Incarceration Plays a Role in Incidence of HIV Among African-Americans: Better Prevention Needed In Prisons
High-Risk Behaviors In and Out of Incarcerated Settings for African-American Men Treated for HIV at 3 Los Angeles Public Medical Centers.
This research describes high-risk sexual and drug-using behaviors in and out of incarceration and evaluates the contribution of these behaviors to HIV risk for African-American men receiving HIV care at 3 public medical centers in Los Angeles County, California.
A case-control study was conducted in which 305 neighborhood controls, ages 20-49, were frequency-matched by age.

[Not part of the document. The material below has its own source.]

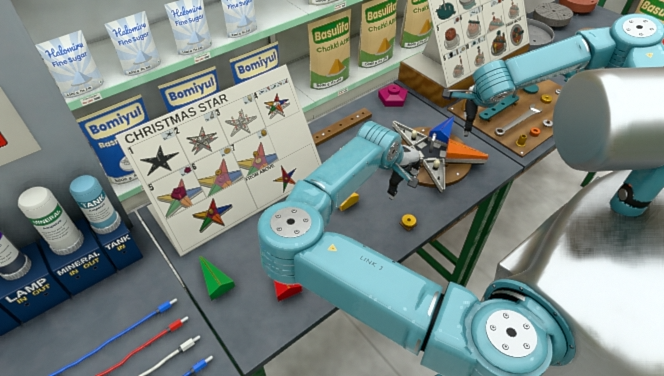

Thirty-one percent of HIV-infected men who self-identified as heterosexual reported anal sex with a man while not incarcerated. Of those with a history of incarceration(n=332), 23% of the cases and 9% of the controls reported anal sex while incarcerated(adjusted OR=1.1; 95% CI:0.6, 2.2). Most(90%) of the anal sex during incarceration occurred without condoms. The percentage reporting anal sex with men decreased for all sexual orientations during incarceration. Sexual and drug using behaviors during incarceration were not associated with HIV infection.
The high proportion of heterosexually identified men reporting anal sex with men supports enhanced behavioral change interventions for heterosexual African-American men. Although not associated with HIV in this study group, the substantial percentage of men with a history of incarceration reporting unprotected anal sex with men while incarcerated underscores the importance of HIV prevention in the incarcerated setting.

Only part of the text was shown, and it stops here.